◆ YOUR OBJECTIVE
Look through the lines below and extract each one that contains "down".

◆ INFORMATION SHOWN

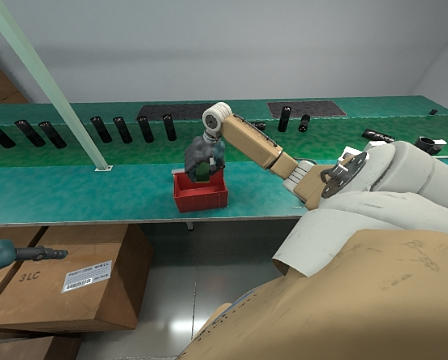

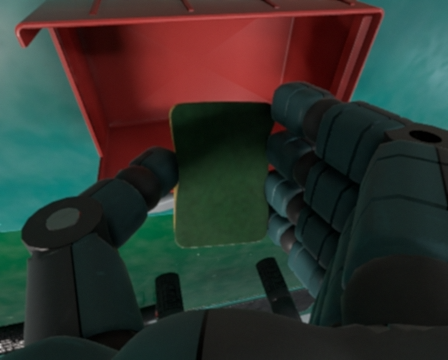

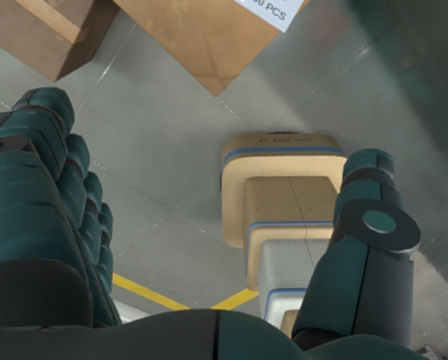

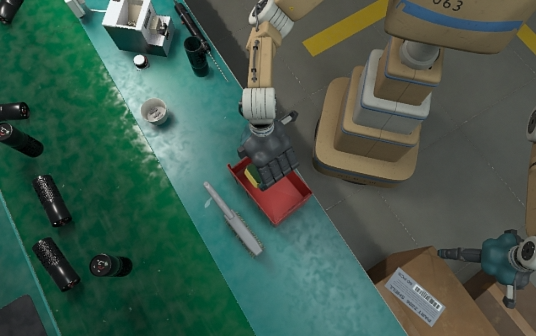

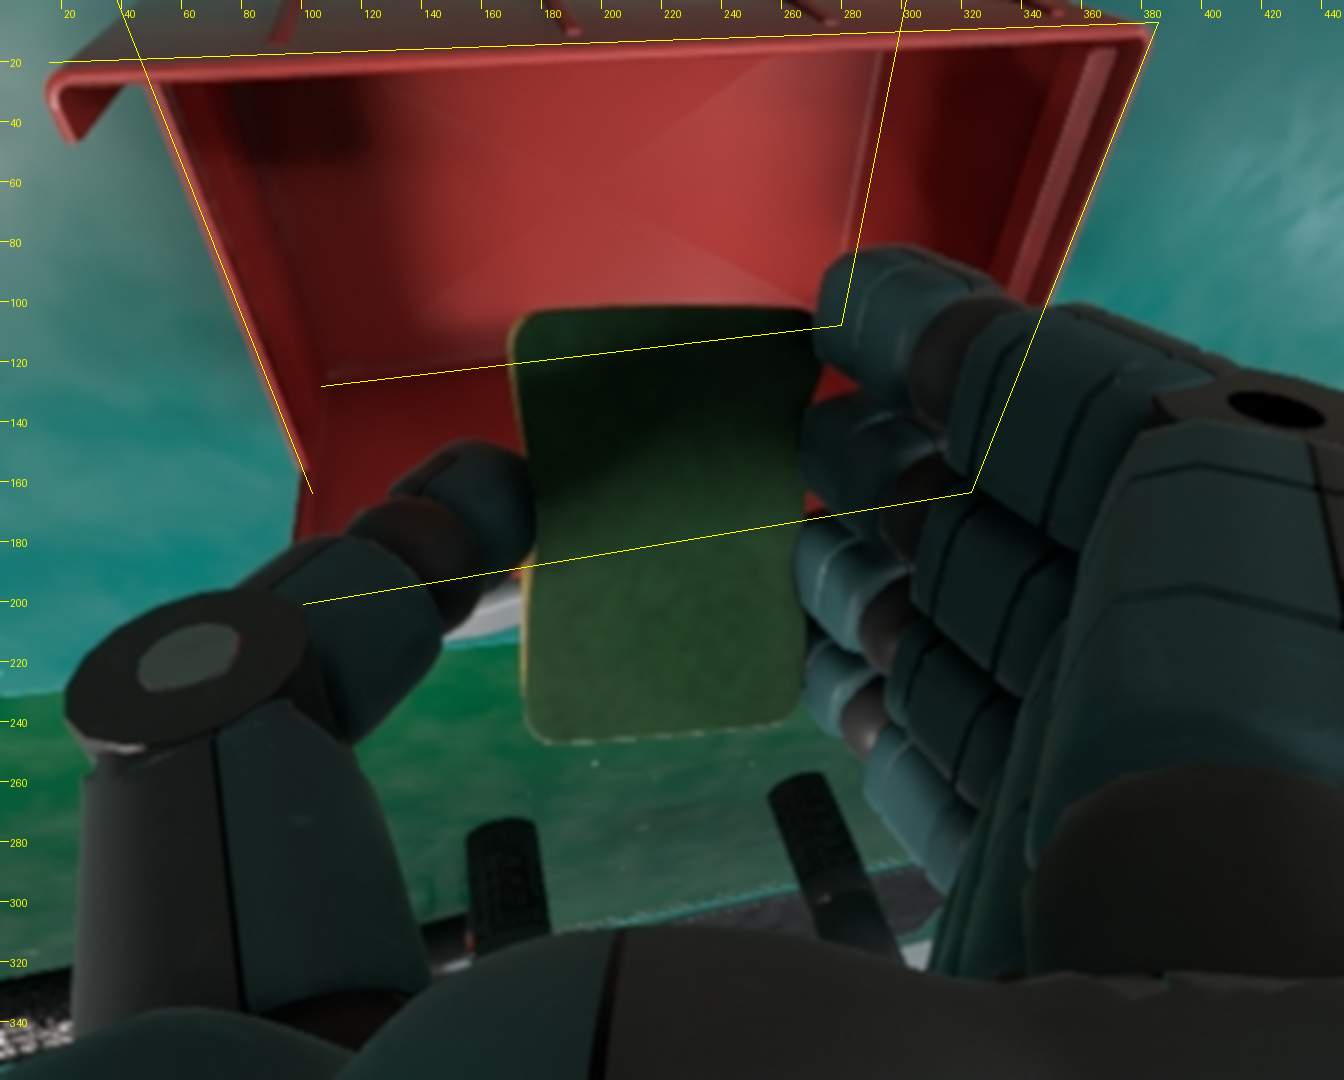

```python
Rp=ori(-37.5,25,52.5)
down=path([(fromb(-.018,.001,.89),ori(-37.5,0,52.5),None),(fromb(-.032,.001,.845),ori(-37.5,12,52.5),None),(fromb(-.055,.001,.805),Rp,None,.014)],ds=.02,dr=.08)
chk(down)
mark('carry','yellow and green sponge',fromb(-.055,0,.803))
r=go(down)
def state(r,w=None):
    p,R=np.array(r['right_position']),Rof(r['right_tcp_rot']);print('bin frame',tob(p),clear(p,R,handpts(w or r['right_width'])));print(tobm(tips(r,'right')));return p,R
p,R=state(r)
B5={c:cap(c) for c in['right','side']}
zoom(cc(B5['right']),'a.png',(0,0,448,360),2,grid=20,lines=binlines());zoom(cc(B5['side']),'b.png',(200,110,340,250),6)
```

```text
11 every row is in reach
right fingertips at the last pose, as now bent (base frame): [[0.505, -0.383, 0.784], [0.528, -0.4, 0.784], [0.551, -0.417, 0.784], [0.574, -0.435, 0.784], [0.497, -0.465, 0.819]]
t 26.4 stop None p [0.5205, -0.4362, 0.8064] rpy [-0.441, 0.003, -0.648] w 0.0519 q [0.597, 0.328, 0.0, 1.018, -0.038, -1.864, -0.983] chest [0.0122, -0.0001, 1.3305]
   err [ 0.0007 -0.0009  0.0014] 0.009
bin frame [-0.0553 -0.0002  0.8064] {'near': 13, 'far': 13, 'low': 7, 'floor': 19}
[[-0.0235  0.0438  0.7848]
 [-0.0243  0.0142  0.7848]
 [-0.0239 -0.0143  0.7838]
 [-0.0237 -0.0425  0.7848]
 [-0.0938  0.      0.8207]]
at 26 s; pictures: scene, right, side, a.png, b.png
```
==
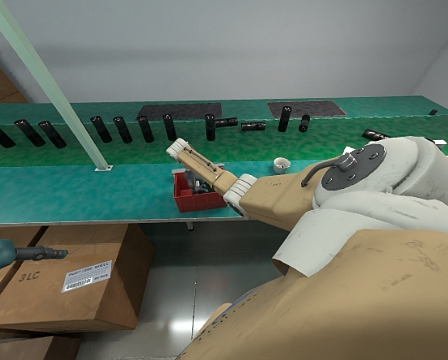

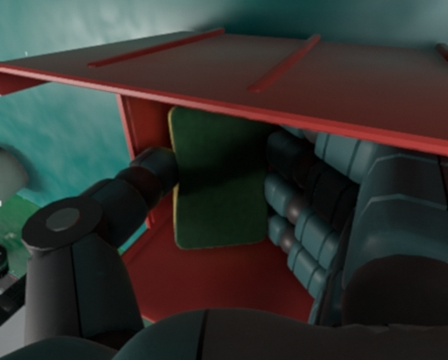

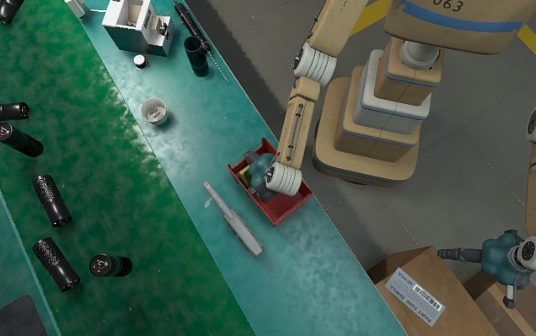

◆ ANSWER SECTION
down=path([(fromb(-.018,.001,.89),ori(-37.5,0,52.5),None),(fromb(-.032,.001,.845),ori(-37.5,12,52.5),None),(fromb(-.055,.001,.805),Rp,None,.014)],ds=.02,dr=.08)
chk(down)
r=go(down)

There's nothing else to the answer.